Por ejemplo la Academia más vieja y famosa de Estados Unidos de Norteamérica, West Point, la base del código ético se halla en el eslogan de la academia, “Servicio, Honor y Patria”. Los cadetes se desarrollan también éticamente adhiriéndose al código de honor, que comienza con “Un cadete no mentirá, no engañará, no robará, ni tolerará que otros lo hagan.”

Recientemente murieron por exceso de ejercicios físicos dos cadetes de la Escuela Naval de la Armada de la República Dominicana, Félix Daniel García Cordero y Cristopher de Jesús, jóvenes talentosos y pérdidas irreparables, pero prevenibles, que no tienen justificación alguna. También murió el capitán paracaidista Luna Kunhardt en entrenamiento y no había ni ambulancia al momento del accidente y que con atención rápida por especialistas pudo haber preservado la vida.

Tragedias que nos obligan a reflexionar y a tomar la decisión de recomendar que se proceda a evaluar y redireccionar los procesos educativos y de entrenamientos de nuestras academias, los cuales son obsoletos y atrasados, independientemente de las pantallas que se muestran al público al momento que les visitan o promueven los ingresos.

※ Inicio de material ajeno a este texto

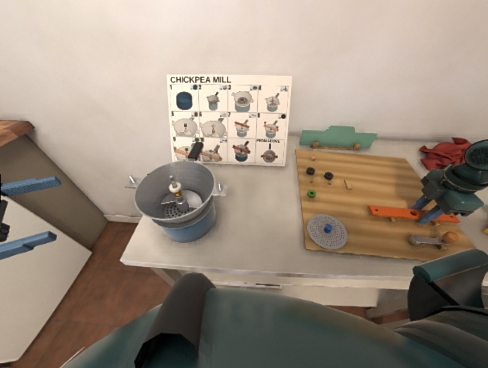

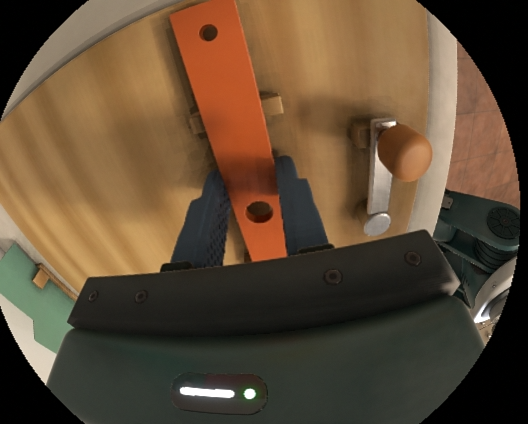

Razón por lo que conociendo y haber estudiado en la academia policial y la academia militar Batallas de las Carreras, hemos vivido en carne propia los vejámenes y abusos a que son sometidos los cadetes y alistados en los centros educativos, cavernarios y corruptos casi siempre, y en ves de mejorar han empeorado.

Esta situación nos motiva a hacer un llamado de atención a las autoridades políticas, militares, policiales y al pueblo en general que les interesa estos temas para que se tomen las medidas de reformas necesarias en las siguientes irregularidades: Falta de medicina preventiva y médicos especializados en emergenciología, deporte y fisiatría. Adecuación de los pénsum académicos y de los docentes.

Regulación de los precios y los descuentos excesivos que les aplican a los estudiantes militares y policías (todos los productos son sobrevalorados, alimentos, golosinas, materiales educativos y propiedades en general). Las plantas físicas deben modernizarse. Las evaluaciones de competencias no están a la altura de los estándares internacionales.

Dios les bendiga siempre, Pueblo dominicana.